Başkan’ın söylediklerinden sonra gülümsedi. Sevinci, yüzünden okunuyordu. Evet, işte bu bir delilik! Bu sınava girmeliyim.” diye düşündü.
AKILLANMALIYIM…
Gün batmak üzereydi. Ertesi gün yeniden doğacak olan güneş, karşısında tam bir deli bulacaktı. Tüm tescilli delilerin bile “Bu bir delilik!” dediği bir delilik yapacaktı. Tüm akıllılar, onun yaptığı deliliğin haberini gazetelerinde sürmanşetten vereceklerdi. Televizyonlar ise bu haberi “Son dakika” şeklinde yayınlayacaklardı. Delilik tarihinde görülmemiş bir olay olacaktı bu.
Deliliğe Övgü kitabının yazarı Erasmus yaşıyor olsaydı onun için “İşte övgüye layık bir deli!” derdi herhâlde.
Uzun zaman önce, bir apartmanın önüne yığılmış eski eşyaların arasında bulduğu küçük aynasını eline aldı ve ona baktı. “İyi bak! Bu adam tam bir deli.” diyerek güldü.
Deliler hiçbir şeyi ciddiye almazlar ya da çok az şeyi ciddiye alırlar. Yine de bir delinin sınava, hem de akıllıların girdiği bir sınava girmesi hafife alınacak şey değildir. Deliler günlük, saatlik ya da anlık kararlar verirler. Hatta deliler arasında makbul olan, bir şeyin karar verilmeden yapılmasıdır.
Onun da sınava girme konusunda aldığı karar, ciddi bir karardı. Kendi kendine kızarak,
“Kararım karar!”dedi.
Bu sınava gireceğine ve sıkı sıkı hazırlanacağına tüm delileri şahit tutarak yemin etti. Bu ettiği yemin her şeyiyle ciddi bir yemindi. Yemininin tek eksiği, üzerine el basacak bir kitabın olmamasıydı; çünkü deliliğin kitabı henüz yazılmamıştı. Kendi kendine “Bakarsın bir gün, bir deli, bir delilik yapıp Deliliğin El Kitabı’nı yazar.” dedi.
Birilerine ihtiyaç duymayı sevmezdi.
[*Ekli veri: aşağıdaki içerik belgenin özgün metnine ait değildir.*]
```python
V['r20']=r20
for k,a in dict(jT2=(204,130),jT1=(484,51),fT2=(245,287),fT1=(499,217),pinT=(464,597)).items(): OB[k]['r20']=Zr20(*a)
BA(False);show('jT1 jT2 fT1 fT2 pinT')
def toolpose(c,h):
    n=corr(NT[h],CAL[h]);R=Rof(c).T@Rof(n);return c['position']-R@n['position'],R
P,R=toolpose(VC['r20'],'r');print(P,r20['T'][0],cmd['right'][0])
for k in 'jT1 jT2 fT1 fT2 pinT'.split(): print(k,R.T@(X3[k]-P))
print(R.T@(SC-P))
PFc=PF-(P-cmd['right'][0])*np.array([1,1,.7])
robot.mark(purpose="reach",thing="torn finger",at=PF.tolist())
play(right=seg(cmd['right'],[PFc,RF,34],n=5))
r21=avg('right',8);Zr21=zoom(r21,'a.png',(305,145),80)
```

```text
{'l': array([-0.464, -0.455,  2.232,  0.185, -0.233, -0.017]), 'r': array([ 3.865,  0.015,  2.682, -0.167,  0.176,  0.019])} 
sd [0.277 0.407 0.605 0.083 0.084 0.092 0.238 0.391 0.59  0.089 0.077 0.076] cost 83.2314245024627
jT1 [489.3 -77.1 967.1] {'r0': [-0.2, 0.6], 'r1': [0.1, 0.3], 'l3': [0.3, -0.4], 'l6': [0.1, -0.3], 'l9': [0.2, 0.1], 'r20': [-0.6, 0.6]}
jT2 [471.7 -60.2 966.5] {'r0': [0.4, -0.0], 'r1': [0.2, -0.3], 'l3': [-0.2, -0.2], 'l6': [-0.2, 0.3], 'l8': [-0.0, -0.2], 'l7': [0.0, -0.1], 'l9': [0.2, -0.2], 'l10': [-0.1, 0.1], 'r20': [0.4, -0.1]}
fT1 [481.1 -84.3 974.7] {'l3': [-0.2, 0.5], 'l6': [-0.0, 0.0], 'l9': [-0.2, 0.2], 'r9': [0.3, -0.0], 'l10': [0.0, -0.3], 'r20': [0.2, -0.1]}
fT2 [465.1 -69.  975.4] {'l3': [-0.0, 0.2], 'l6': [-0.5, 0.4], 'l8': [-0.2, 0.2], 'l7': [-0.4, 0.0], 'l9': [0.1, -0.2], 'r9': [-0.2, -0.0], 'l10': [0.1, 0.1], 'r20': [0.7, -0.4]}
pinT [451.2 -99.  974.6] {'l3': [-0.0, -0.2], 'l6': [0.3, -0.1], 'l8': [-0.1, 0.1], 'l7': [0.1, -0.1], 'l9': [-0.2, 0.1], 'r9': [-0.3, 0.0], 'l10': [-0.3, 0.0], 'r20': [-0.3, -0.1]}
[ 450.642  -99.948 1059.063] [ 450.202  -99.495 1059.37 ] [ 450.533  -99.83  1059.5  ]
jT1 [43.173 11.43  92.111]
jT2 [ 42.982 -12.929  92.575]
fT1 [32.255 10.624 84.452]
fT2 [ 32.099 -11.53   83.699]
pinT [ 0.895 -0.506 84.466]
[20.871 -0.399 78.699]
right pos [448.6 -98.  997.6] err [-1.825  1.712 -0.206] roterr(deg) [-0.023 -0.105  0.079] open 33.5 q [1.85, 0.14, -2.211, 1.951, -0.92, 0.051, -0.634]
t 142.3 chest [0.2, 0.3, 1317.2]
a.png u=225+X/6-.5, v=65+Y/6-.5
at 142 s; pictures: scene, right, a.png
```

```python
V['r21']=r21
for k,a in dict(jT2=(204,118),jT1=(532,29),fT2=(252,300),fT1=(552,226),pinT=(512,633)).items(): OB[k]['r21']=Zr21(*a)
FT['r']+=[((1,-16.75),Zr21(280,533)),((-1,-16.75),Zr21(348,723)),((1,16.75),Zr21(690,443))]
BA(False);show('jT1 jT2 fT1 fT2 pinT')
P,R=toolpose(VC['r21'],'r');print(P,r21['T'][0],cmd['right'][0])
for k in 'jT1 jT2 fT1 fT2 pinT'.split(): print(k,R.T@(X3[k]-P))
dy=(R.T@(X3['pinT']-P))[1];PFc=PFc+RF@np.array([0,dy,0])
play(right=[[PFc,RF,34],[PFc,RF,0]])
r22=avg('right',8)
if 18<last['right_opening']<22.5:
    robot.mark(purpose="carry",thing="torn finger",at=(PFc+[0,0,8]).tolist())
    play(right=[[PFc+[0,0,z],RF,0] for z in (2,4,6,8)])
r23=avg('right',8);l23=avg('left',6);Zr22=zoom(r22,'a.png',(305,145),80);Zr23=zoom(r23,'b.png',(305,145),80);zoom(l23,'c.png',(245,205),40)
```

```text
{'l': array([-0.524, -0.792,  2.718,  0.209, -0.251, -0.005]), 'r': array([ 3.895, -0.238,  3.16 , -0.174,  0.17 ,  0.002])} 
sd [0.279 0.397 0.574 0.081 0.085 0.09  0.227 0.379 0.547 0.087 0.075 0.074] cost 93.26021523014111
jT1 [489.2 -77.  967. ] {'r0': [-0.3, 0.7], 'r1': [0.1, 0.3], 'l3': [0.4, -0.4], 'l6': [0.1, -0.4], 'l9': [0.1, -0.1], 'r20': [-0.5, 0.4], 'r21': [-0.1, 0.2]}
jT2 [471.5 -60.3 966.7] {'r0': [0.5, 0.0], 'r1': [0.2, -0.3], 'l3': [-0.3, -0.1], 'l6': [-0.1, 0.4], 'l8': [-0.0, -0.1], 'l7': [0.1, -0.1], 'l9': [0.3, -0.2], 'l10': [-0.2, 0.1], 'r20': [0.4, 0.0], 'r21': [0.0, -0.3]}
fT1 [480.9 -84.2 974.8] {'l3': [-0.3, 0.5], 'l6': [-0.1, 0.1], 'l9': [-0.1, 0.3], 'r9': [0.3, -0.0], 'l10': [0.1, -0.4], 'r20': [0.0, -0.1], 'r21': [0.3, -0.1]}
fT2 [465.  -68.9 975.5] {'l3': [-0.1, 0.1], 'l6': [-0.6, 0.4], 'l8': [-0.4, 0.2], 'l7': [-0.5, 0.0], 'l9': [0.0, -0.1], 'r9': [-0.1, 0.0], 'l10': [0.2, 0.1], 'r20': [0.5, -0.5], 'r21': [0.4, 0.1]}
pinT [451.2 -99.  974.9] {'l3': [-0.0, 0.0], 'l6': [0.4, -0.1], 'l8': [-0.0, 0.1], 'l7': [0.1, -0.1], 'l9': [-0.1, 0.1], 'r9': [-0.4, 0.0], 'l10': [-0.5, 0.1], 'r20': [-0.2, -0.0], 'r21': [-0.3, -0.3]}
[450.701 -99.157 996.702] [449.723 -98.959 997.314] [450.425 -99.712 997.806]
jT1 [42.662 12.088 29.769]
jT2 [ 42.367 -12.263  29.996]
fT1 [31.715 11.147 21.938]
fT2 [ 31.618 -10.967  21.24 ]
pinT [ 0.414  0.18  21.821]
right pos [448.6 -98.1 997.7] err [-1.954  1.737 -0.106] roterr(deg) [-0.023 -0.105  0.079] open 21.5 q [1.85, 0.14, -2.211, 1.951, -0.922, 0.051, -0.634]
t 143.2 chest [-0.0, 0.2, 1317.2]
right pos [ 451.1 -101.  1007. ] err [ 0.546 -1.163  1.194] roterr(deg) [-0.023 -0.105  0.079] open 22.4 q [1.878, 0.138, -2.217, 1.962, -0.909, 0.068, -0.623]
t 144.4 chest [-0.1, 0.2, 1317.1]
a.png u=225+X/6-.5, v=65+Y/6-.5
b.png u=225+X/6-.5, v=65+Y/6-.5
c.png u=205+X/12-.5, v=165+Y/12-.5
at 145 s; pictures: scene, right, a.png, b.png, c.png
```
Birileri ona yardım etmeye çalışsa, mesela o düşünce kaldırmaya yeltense “Bırak, bırak! Kendim düştüm, kendim kalkarım.” der onun yanından uzaklaşırdı. Ona göre, bir delinin bir akıllıya hele de kendini akıllı sananlara ihtiyacı olmamalıydı. Hep böyle düşünmüştü; fakat bu sınava başvurmak için bir akıllıya ihtiyacı vardı.
Hem hızlı hızlı yürüyor hem de kendi kendine konuşuyordu.
“Akıllıları kandırmak kolay, akıllıları kandırmak…” diyordu. Öyle ya hiçbir deli kendisine para verilse de istemediği bir şey yapmazdı. Oysa akıllılar… Onlara parayla iş yaptırmak kolaydı. Evet, derhâl bir akıllı bulmalıydı!
Kendisinin deli olduğuna dair en ufak bir şüphesi yoktu; ancak bunu hiçbir akıllı bilmemeli ve anlamamalıydı. Bir delilik yapıp sınava girebilmesi için akıllı gibi görünmeliydi. Bu, onun için çok zor olsa da yapmalıydı.
İlk olarak delilerin içinden ayrılıp akıllıların içine karışmalıydı. Bir deli gibi düşünse de bir akıllı gibi hareket etmeliydi. Bunu yapabilirdi. Daha doğrusu bunu yapmalıydı. Yoksa onun diğer delilerden bir farkı olmazdı.
Eski alışkanlıklarını, dostlarını ve yaşadığı çevreyi tümüyle terk etmeliydi.
Düşündü…
“Bitter çikolata!” dedi. Bitter çikolatayı bırakamazdı. Hüzünlendi, ağlamaya başladı. Önceleri düşünmeden başkaları için ağlardı, oysa şimdi düşünüyor ve kendisi için ağlıyordu.